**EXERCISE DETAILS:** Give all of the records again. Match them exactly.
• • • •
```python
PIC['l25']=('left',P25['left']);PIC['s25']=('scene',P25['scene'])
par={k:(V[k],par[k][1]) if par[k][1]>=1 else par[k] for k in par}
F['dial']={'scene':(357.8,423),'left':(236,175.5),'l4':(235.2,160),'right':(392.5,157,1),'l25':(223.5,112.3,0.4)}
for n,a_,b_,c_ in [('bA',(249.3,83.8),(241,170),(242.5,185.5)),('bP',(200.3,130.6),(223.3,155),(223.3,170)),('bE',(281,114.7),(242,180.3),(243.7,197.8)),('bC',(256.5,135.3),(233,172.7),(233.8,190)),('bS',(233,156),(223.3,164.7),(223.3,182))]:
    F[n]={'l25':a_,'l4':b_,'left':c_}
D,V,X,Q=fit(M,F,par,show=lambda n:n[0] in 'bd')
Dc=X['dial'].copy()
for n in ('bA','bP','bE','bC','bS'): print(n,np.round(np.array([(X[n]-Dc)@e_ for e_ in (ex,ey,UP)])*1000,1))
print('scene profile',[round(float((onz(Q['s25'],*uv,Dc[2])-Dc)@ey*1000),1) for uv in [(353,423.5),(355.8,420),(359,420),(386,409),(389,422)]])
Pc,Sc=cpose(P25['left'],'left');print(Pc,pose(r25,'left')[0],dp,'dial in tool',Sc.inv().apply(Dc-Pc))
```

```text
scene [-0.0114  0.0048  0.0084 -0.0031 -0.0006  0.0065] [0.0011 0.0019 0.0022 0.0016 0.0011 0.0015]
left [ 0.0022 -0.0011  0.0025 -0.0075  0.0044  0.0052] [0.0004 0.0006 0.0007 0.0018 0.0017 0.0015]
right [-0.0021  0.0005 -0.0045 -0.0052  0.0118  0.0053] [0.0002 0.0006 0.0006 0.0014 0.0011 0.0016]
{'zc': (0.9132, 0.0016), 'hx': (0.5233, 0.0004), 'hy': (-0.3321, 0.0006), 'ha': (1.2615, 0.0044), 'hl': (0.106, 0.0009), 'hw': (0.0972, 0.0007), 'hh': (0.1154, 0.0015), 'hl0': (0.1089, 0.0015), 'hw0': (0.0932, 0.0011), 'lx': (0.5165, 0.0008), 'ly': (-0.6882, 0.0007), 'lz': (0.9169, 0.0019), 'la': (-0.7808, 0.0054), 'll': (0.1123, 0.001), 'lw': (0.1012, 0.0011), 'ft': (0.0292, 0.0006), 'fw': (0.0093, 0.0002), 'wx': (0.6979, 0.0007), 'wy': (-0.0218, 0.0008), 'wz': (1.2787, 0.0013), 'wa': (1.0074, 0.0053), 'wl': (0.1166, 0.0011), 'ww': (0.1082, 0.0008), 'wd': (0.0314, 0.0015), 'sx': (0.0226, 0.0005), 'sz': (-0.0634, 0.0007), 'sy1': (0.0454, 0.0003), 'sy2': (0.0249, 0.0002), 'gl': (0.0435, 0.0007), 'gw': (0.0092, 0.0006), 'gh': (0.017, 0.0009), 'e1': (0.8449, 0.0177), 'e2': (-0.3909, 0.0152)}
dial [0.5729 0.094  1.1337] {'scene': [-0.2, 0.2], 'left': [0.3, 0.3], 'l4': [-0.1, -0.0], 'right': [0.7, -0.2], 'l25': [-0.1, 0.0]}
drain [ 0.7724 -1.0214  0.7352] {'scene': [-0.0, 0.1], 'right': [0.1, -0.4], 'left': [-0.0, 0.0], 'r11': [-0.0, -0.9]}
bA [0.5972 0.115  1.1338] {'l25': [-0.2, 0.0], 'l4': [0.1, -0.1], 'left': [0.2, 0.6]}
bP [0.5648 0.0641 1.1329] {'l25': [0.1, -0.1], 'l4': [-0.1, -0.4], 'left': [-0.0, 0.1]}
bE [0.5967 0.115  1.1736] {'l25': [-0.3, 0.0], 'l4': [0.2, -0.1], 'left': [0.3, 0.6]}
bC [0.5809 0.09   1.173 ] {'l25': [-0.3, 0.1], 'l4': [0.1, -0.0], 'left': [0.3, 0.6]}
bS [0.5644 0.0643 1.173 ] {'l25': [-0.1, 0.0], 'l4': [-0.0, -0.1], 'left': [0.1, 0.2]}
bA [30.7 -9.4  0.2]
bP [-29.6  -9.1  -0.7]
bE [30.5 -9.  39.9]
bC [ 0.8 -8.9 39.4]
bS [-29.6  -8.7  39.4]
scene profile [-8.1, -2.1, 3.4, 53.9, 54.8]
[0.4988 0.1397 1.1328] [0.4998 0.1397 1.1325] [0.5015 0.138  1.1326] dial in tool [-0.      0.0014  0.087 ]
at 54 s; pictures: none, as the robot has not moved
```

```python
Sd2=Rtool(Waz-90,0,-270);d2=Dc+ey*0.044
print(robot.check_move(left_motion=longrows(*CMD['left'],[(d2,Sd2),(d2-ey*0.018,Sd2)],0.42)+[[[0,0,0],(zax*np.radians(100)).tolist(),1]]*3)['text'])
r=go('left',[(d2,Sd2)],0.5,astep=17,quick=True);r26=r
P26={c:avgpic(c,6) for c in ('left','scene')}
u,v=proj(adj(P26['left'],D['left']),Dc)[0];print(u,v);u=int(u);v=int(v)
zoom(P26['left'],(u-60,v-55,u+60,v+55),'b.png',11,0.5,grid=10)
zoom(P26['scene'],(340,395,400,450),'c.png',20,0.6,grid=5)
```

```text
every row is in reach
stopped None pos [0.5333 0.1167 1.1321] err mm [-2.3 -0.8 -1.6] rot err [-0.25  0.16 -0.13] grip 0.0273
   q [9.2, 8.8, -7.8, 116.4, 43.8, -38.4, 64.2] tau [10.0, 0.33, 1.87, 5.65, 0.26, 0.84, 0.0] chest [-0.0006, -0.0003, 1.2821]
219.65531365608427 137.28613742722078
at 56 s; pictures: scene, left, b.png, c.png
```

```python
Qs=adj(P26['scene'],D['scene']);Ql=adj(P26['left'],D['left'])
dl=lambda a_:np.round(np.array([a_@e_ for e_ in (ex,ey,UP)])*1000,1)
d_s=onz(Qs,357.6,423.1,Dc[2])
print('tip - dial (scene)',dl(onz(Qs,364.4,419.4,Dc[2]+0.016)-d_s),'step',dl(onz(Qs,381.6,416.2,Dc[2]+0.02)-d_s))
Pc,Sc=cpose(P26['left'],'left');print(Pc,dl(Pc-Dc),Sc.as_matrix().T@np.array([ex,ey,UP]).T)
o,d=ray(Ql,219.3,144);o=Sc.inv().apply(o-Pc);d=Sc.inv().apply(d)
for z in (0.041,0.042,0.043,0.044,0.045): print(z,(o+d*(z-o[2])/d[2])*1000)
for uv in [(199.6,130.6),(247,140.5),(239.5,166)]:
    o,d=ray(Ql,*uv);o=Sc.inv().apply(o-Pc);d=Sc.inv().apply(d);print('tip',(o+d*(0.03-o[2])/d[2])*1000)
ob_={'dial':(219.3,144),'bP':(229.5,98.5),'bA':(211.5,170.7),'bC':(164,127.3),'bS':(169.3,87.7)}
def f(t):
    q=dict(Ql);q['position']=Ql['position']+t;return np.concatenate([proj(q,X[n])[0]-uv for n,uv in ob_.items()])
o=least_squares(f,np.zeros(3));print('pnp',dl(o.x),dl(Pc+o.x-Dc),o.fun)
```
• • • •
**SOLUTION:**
```python
PIC['l25']=('left',P25['left']);PIC['s25']=('scene',P25['scene'])
par={k:(V[k],par[k][1]) if par[k][1]>=1 else par[k] for k in par}
F['dial']={'scene':(357.8,423),'left':(236,175.5),'l4':(235.2,160),'right':(392.5,157,1),'l25':(223.5,112.3,0.4)}
for n,a_,b_,c_ in [('bA',(249.3,83.8),(241,170),(242.5,185.5)),('bP',(200.3,130.6),(223.3,155),(223.3,170)),('bE',(281,114.7),(242,180.3),(243.7,197.8)),('bC',(256.5,135.3),(233,172.7),(233.8,190)),('bS',(233,156),(223.3,164.7),(223.3,182))]:
    F[n]={'l25':a_,'l4':b_,'left':c_}
D,V,X,Q=fit(M,F,par,show=lambda n:n[0] in 'bd')
Dc=X['dial'].copy()
for n in ('bA','bP','bE','bC','bS'): print(n,np.round(np.array([(X[n]-Dc)@e_ for e_ in (ex,ey,UP)])*1000,1))
print('scene profile',[round(float((onz(Q['s25'],*uv,Dc[2])-Dc)@ey*1000),1) for uv in [(353,423.5),(355.8,420),(359,420),(386,409),(389,422)]])
Pc,Sc=cpose(P25['left'],'left');print(Pc,pose(r25,'left')[0],dp,'dial in tool',Sc.inv().apply(Dc-Pc))
```

```text
scene [-0.0114  0.0048  0.0084 -0.0031 -0.0006  0.0065] [0.0011 0.0019 0.0022 0.0016 0.0011 0.0015]
left [ 0.0022 -0.0011  0.0025 -0.0075  0.0044  0.0052] [0.0004 0.0006 0.0007 0.0018 0.0017 0.0015]
right [-0.0021  0.0005 -0.0045 -0.0052  0.0118  0.0053] [0.0002 0.0006 0.0006 0.0014 0.0011 0.0016]
{'zc': (0.9132, 0.0016), 'hx': (0.5233, 0.0004), 'hy': (-0.3321, 0.0006), 'ha': (1.2615, 0.0044), 'hl': (0.106, 0.0009), 'hw': (0.0972, 0.0007), 'hh': (0.1154, 0.0015), 'hl0': (0.1089, 0.0015), 'hw0': (0.0932, 0.0011), 'lx': (0.5165, 0.0008), 'ly': (-0.6882, 0.0007), 'lz': (0.9169, 0.0019), 'la': (-0.7808, 0.0054), 'll': (0.1123, 0.001), 'lw': (0.1012, 0.0011), 'ft': (0.0292, 0.0006), 'fw': (0.0093, 0.0002), 'wx': (0.6979, 0.0007), 'wy': (-0.0218, 0.0008), 'wz': (1.2787, 0.0013), 'wa': (1.0074, 0.0053), 'wl': (0.1166, 0.0011), 'ww': (0.1082, 0.0008), 'wd': (0.0314, 0.0015), 'sx': (0.0226, 0.0005), 'sz': (-0.0634, 0.0007), 'sy1': (0.0454, 0.0003), 'sy2': (0.0249, 0.0002), 'gl': (0.0435, 0.0007), 'gw': (0.0092, 0.0006), 'gh': (0.017, 0.0009), 'e1': (0.8449, 0.0177), 'e2': (-0.3909, 0.0152)}
dial [0.5729 0.094  1.1337] {'scene': [-0.2, 0.2], 'left': [0.3, 0.3], 'l4': [-0.1, -0.0], 'right': [0.7, -0.2], 'l25': [-0.1, 0.0]}
drain [ 0.7724 -1.0214  0.7352] {'scene': [-0.0, 0.1], 'right': [0.1, -0.4], 'left': [-0.0, 0.0], 'r11': [-0.0, -0.9]}
bA [0.5972 0.115  1.1338] {'l25': [-0.2, 0.0], 'l4': [0.1, -0.1], 'left': [0.2, 0.6]}
bP [0.5648 0.0641 1.1329] {'l25': [0.1, -0.1], 'l4': [-0.1, -0.4], 'left': [-0.0, 0.1]}
bE [0.5967 0.115  1.1736] {'l25': [-0.3, 0.0], 'l4': [0.2, -0.1], 'left': [0.3, 0.6]}
bC [0.5809 0.09   1.173 ] {'l25': [-0.3, 0.1], 'l4': [0.1, -0.0], 'left': [0.3, 0.6]}
bS [0.5644 0.0643 1.173 ] {'l25': [-0.1, 0.0], 'l4': [-0.0, -0.1], 'left': [0.1, 0.2]}
bA [30.7 -9.4  0.2]
bP [-29.6  -9.1  -0.7]
bE [30.5 -9.  39.9]
bC [ 0.8 -8.9 39.4]
bS [-29.6  -8.7  39.4]
scene profile [-8.1, -2.1, 3.4, 53.9, 54.8]
[0.4988 0.1397 1.1328] [0.4998 0.1397 1.1325] [0.5015 0.138  1.1326] dial in tool [-0.      0.0014  0.087 ]
at 54 s; pictures: none, as the robot has not moved
```

```python
Sd2=Rtool(Waz-90,0,-270);d2=Dc+ey*0.044
print(robot.check_move(left_motion=longrows(*CMD['left'],[(d2,Sd2),(d2-ey*0.018,Sd2)],0.42)+[[[0,0,0],(zax*np.radians(100)).tolist(),1]]*3)['text'])
r=go('left',[(d2,Sd2)],0.5,astep=17,quick=True);r26=r
P26={c:avgpic(c,6) for c in ('left','scene')}
u,v=proj(adj(P26['left'],D['left']),Dc)[0];print(u,v);u=int(u);v=int(v)
zoom(P26['left'],(u-60,v-55,u+60,v+55),'b.png',11,0.5,grid=10)
zoom(P26['scene'],(340,395,400,450),'c.png',20,0.6,grid=5)
```

```text
every row is in reach
stopped None pos [0.5333 0.1167 1.1321] err mm [-2.3 -0.8 -1.6] rot err [-0.25  0.16 -0.13] grip 0.0273
   q [9.2, 8.8, -7.8, 116.4, 43.8, -38.4, 64.2] tau [10.0, 0.33, 1.87, 5.65, 0.26, 0.84, 0.0] chest [-0.0006, -0.0003, 1.2821]
219.65531365608427 137.28613742722078
at 56 s; pictures: scene, left, b.png, c.png
```

```python
Qs=adj(P26['scene'],D['scene']);Ql=adj(P26['left'],D['left'])
dl=lambda a_:np.round(np.array([a_@e_ for e_ in (ex,ey,UP)])*1000,1)
d_s=onz(Qs,357.6,423.1,Dc[2])
print('tip - dial (scene)',dl(onz(Qs,364.4,419.4,Dc[2]+0.016)-d_s),'step',dl(onz(Qs,381.6,416.2,Dc[2]+0.02)-d_s))
Pc,Sc=cpose(P26['left'],'left');print(Pc,dl(Pc-Dc),Sc.as_matrix().T@np.array([ex,ey,UP]).T)
o,d=ray(Ql,219.3,144);o=Sc.inv().apply(o-Pc);d=Sc.inv().apply(d)
for z in (0.041,0.042,0.043,0.044,0.045): print(z,(o+d*(z-o[2])/d[2])*1000)
for uv in [(199.6,130.6),(247,140.5),(239.5,166)]:
    o,d=ray(Ql,*uv);o=Sc.inv().apply(o-Pc);d=Sc.inv().apply(d);print('tip',(o+d*(0.03-o[2])/d[2])*1000)
ob_={'dial':(219.3,144),'bP':(229.5,98.5),'bA':(211.5,170.7),'bC':(164,127.3),'bS':(169.3,87.7)}
def f(t):
    q=dict(Ql);q['position']=Ql['position']+t;return np.concatenate([proj(q,X[n])[0]-uv for n,uv in ob_.items()])
o=least_squares(f,np.zeros(3));print('pnp',dl(o.x),dl(Pc+o.x-Dc),o.fun)
```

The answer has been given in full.